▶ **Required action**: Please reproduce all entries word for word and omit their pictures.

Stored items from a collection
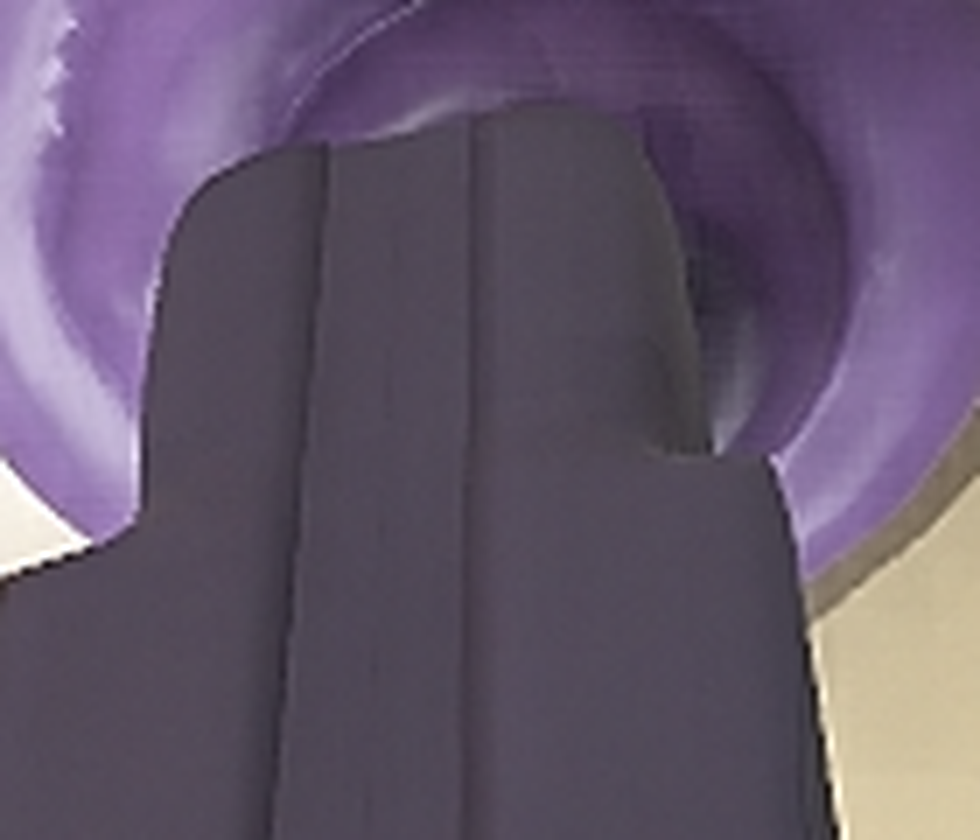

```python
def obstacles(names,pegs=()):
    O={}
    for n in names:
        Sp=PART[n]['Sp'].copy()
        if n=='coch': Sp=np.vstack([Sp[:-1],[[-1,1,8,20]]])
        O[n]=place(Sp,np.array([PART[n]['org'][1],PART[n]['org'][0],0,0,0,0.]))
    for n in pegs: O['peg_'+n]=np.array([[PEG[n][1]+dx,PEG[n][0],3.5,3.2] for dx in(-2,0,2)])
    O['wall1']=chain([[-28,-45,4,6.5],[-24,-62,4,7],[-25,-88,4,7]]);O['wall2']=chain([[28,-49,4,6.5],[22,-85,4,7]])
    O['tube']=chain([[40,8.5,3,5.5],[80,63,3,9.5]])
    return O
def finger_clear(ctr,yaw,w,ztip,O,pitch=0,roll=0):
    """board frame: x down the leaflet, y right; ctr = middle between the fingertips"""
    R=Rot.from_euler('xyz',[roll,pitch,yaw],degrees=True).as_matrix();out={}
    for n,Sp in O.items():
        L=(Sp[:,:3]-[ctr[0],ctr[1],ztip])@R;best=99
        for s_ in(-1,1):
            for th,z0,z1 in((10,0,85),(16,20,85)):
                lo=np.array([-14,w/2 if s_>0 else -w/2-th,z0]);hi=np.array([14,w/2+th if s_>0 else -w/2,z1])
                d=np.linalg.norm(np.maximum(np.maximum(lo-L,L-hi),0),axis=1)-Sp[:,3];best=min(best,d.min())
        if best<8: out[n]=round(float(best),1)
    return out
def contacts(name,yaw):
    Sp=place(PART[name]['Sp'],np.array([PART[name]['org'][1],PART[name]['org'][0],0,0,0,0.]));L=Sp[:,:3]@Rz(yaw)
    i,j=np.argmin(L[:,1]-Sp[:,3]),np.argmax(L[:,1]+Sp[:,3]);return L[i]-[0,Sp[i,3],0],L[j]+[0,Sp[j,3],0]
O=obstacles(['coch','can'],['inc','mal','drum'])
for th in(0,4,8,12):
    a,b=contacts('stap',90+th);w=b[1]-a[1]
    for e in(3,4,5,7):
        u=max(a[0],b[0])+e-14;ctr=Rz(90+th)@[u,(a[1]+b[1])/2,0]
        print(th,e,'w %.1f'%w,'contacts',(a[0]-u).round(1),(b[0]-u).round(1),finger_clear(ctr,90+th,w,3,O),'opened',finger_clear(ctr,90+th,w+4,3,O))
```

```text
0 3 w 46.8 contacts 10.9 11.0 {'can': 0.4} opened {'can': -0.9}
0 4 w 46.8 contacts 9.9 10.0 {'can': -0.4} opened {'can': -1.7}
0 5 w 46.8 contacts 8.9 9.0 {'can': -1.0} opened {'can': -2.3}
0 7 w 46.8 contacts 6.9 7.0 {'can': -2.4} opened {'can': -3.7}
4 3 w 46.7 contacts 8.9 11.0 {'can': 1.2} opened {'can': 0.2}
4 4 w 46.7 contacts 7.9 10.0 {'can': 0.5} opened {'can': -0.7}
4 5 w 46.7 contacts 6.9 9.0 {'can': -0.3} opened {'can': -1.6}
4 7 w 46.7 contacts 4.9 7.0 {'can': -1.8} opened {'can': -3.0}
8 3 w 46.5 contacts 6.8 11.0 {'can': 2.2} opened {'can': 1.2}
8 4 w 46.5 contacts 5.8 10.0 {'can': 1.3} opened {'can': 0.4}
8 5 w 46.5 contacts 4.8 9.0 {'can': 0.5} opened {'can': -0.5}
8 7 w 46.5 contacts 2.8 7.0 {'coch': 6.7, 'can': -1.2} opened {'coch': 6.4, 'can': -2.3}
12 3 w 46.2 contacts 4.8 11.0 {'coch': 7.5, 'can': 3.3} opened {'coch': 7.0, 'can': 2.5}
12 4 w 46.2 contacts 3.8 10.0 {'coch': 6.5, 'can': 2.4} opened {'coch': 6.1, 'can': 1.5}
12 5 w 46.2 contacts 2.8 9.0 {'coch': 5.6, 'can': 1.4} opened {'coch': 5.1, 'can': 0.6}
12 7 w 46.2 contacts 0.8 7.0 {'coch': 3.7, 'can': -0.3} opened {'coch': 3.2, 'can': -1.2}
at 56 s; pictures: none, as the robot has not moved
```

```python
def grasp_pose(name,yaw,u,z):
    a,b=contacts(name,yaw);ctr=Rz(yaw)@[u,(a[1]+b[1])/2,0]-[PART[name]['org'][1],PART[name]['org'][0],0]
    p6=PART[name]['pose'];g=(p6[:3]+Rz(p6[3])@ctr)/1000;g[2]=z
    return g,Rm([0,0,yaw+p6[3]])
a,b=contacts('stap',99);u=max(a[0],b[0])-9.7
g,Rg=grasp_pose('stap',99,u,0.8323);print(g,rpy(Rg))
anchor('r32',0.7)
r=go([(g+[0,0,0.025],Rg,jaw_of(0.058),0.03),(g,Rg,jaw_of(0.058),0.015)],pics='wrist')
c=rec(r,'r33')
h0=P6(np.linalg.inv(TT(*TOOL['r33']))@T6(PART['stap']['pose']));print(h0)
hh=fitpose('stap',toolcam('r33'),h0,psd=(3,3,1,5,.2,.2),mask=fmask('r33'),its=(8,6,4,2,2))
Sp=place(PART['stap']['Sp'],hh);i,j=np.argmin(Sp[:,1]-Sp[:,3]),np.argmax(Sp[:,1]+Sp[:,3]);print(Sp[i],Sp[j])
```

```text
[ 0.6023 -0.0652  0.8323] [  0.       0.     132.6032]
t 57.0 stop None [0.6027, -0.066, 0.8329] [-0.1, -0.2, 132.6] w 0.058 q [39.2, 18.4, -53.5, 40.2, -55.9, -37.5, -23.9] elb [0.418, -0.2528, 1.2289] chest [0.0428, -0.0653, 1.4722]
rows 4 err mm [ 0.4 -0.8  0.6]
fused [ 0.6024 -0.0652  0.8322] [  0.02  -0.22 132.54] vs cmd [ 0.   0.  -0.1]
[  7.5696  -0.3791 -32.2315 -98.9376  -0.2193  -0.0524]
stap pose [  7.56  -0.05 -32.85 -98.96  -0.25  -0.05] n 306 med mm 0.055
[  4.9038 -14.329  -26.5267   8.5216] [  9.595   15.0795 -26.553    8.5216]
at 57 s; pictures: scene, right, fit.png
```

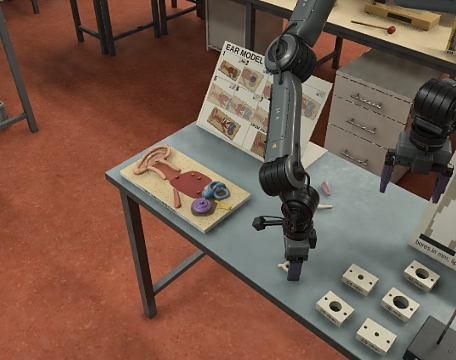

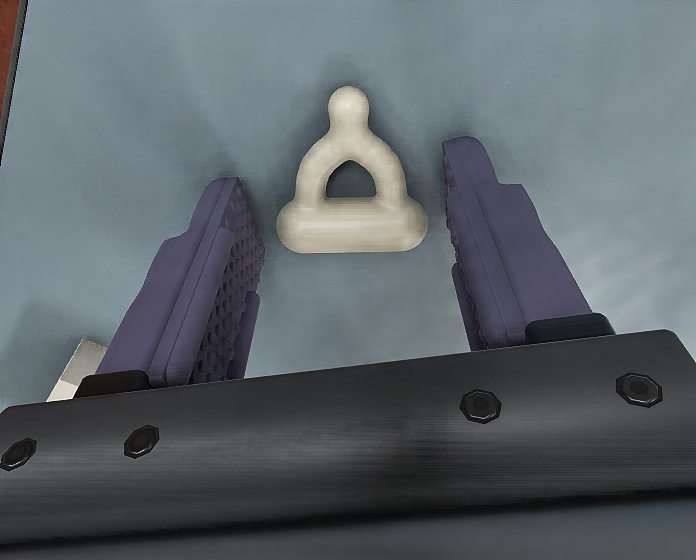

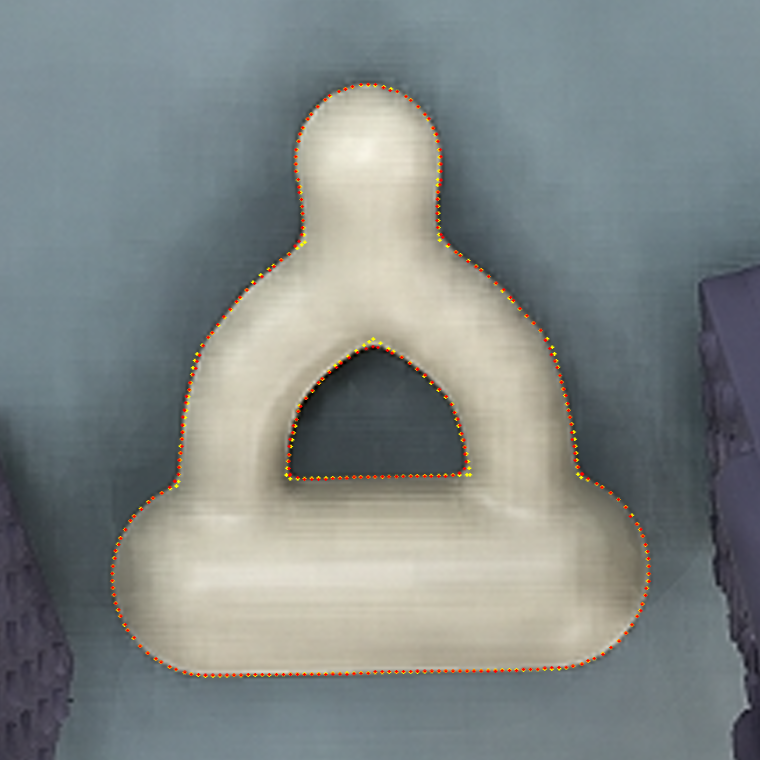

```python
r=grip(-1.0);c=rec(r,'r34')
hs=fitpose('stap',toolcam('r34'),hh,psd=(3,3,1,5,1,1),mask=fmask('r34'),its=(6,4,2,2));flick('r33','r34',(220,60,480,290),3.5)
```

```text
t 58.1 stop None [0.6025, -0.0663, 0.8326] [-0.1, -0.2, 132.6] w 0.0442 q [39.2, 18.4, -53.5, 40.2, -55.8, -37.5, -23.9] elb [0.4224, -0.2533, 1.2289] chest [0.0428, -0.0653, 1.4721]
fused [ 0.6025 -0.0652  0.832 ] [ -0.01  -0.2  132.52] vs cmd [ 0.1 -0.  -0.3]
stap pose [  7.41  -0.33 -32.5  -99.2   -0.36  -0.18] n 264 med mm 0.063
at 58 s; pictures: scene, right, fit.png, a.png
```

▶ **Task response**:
```python
def obstacles(names,pegs=()):
    O={}
    for n in names:
        Sp=PART[n]['Sp'].copy()
        if n=='coch': Sp=np.vstack([Sp[:-1],[[-1,1,8,20]]])
        O[n]=place(Sp,np.array([PART[n]['org'][1],PART[n]['org'][0],0,0,0,0.]))
    for n in pegs: O['peg_'+n]=np.array([[PEG[n][1]+dx,PEG[n][0],3.5,3.2] for dx in(-2,0,2)])
    O['wall1']=chain([[-28,-45,4,6.5],[-24,-62,4,7],[-25,-88,4,7]]);O['wall2']=chain([[28,-49,4,6.5],[22,-85,4,7]])
    O['tube']=chain([[40,8.5,3,5.5],[80,63,3,9.5]])
    return O
def finger_clear(ctr,yaw,w,ztip,O,pitch=0,roll=0):
    """board frame: x down the leaflet, y right; ctr = middle between the fingertips"""
    R=Rot.from_euler('xyz',[roll,pitch,yaw],degrees=True).as_matrix();out={}
    for n,Sp in O.items():
        L=(Sp[:,:3]-[ctr[0],ctr[1],ztip])@R;best=99
        for s_ in(-1,1):
            for th,z0,z1 in((10,0,85),(16,20,85)):
                lo=np.array([-14,w/2 if s_>0 else -w/2-th,z0]);hi=np.array([14,w/2+th if s_>0 else -w/2,z1])
                d=np.linalg.norm(np.maximum(np.maximum(lo-L,L-hi),0),axis=1)-Sp[:,3];best=min(best,d.min())
        if best<8: out[n]=round(float(best),1)
    return out
def contacts(name,yaw):
    Sp=place(PART[name]['Sp'],np.array([PART[name]['org'][1],PART[name]['org'][0],0,0,0,0.]));L=Sp[:,:3]@Rz(yaw)
    i,j=np.argmin(L[:,1]-Sp[:,3]),np.argmax(L[:,1]+Sp[:,3]);return L[i]-[0,Sp[i,3],0],L[j]+[0,Sp[j,3],0]
O=obstacles(['coch','can'],['inc','mal','drum'])
for th in(0,4,8,12):
    a,b=contacts('stap',90+th);w=b[1]-a[1]
    for e in(3,4,5,7):
        u=max(a[0],b[0])+e-14;ctr=Rz(90+th)@[u,(a[1]+b[1])/2,0]
        print(th,e,'w %.1f'%w,'contacts',(a[0]-u).round(1),(b[0]-u).round(1),finger_clear(ctr,90+th,w,3,O),'opened',finger_clear(ctr,90+th,w+4,3,O))
```

```text
0 3 w 46.8 contacts 10.9 11.0 {'can': 0.4} opened {'can': -0.9}
0 4 w 46.8 contacts 9.9 10.0 {'can': -0.4} opened {'can': -1.7}
0 5 w 46.8 contacts 8.9 9.0 {'can': -1.0} opened {'can': -2.3}
0 7 w 46.8 contacts 6.9 7.0 {'can': -2.4} opened {'can': -3.7}
4 3 w 46.7 contacts 8.9 11.0 {'can': 1.2} opened {'can': 0.2}
4 4 w 46.7 contacts 7.9 10.0 {'can': 0.5} opened {'can': -0.7}
4 5 w 46.7 contacts 6.9 9.0 {'can': -0.3} opened {'can': -1.6}
4 7 w 46.7 contacts 4.9 7.0 {'can': -1.8} opened {'can': -3.0}
8 3 w 46.5 contacts 6.8 11.0 {'can': 2.2} opened {'can': 1.2}
8 4 w 46.5 contacts 5.8 10.0 {'can': 1.3} opened {'can': 0.4}
8 5 w 46.5 contacts 4.8 9.0 {'can': 0.5} opened {'can': -0.5}
8 7 w 46.5 contacts 2.8 7.0 {'coch': 6.7, 'can': -1.2} opened {'coch': 6.4, 'can': -2.3}
12 3 w 46.2 contacts 4.8 11.0 {'coch': 7.5, 'can': 3.3} opened {'coch': 7.0, 'can': 2.5}
12 4 w 46.2 contacts 3.8 10.0 {'coch': 6.5, 'can': 2.4} opened {'coch': 6.1, 'can': 1.5}
12 5 w 46.2 contacts 2.8 9.0 {'coch': 5.6, 'can': 1.4} opened {'coch': 5.1, 'can': 0.6}
12 7 w 46.2 contacts 0.8 7.0 {'coch': 3.7, 'can': -0.3} opened {'coch': 3.2, 'can': -1.2}
at 56 s; pictures: none, as the robot has not moved
```

```python
def grasp_pose(name,yaw,u,z):
    a,b=contacts(name,yaw);ctr=Rz(yaw)@[u,(a[1]+b[1])/2,0]-[PART[name]['org'][1],PART[name]['org'][0],0]
    p6=PART[name]['pose'];g=(p6[:3]+Rz(p6[3])@ctr)/1000;g[2]=z
    return g,Rm([0,0,yaw+p6[3]])
a,b=contacts('stap',99);u=max(a[0],b[0])-9.7
g,Rg=grasp_pose('stap',99,u,0.8323);print(g,rpy(Rg))
anchor('r32',0.7)
r=go([(g+[0,0,0.025],Rg,jaw_of(0.058),0.03),(g,Rg,jaw_of(0.058),0.015)],pics='wrist')
c=rec(r,'r33')
h0=P6(np.linalg.inv(TT(*TOOL['r33']))@T6(PART['stap']['pose']));print(h0)
hh=fitpose('stap',toolcam('r33'),h0,psd=(3,3,1,5,.2,.2),mask=fmask('r33'),its=(8,6,4,2,2))
Sp=place(PART['stap']['Sp'],hh);i,j=np.argmin(Sp[:,1]-Sp[:,3]),np.argmax(Sp[:,1]+Sp[:,3]);print(Sp[i],Sp[j])
```

```text
[ 0.6023 -0.0652  0.8323] [  0.       0.     132.6032]
t 57.0 stop None [0.6027, -0.066, 0.8329] [-0.1, -0.2, 132.6] w 0.058 q [39.2, 18.4, -53.5, 40.2, -55.9, -37.5, -23.9] elb [0.418, -0.2528, 1.2289] chest [0.0428, -0.0653, 1.4722]
rows 4 err mm [ 0.4 -0.8  0.6]
fused [ 0.6024 -0.0652  0.8322] [  0.02  -0.22 132.54] vs cmd [ 0.   0.  -0.1]
[  7.5696  -0.3791 -32.2315 -98.9376  -0.2193  -0.0524]
stap pose [  7.56  -0.05 -32.85 -98.96  -0.25  -0.05] n 306 med mm 0.055
[  4.9038 -14.329  -26.5267   8.5216] [  9.595   15.0795 -26.553    8.5216]
at 57 s; pictures: scene, right, fit.png
```




```python
r=grip(-1.0);c=rec(r,'r34')
hs=fitpose('stap',toolcam('r34'),hh,psd=(3,3,1,5,1,1),mask=fmask('r34'),its=(6,4,2,2));flick('r33','r34',(220,60,480,290),3.5)
```

```text
t 58.1 stop None [0.6025, -0.0663, 0.8326] [-0.1, -0.2, 132.6] w 0.0442 q [39.2, 18.4, -53.5, 40.2, -55.8, -37.5, -23.9] elb [0.4224, -0.2533, 1.2289] chest [0.0428, -0.0653, 1.4721]
fused [ 0.6025 -0.0652  0.832 ] [ -0.01  -0.2  132.52] vs cmd [ 0.1 -0.  -0.3]
stap pose [  7.41  -0.33 -32.5  -99.2   -0.36  -0.18] n 264 med mm 0.063
at 58 s; pictures: scene, right, fit.png, a.png
```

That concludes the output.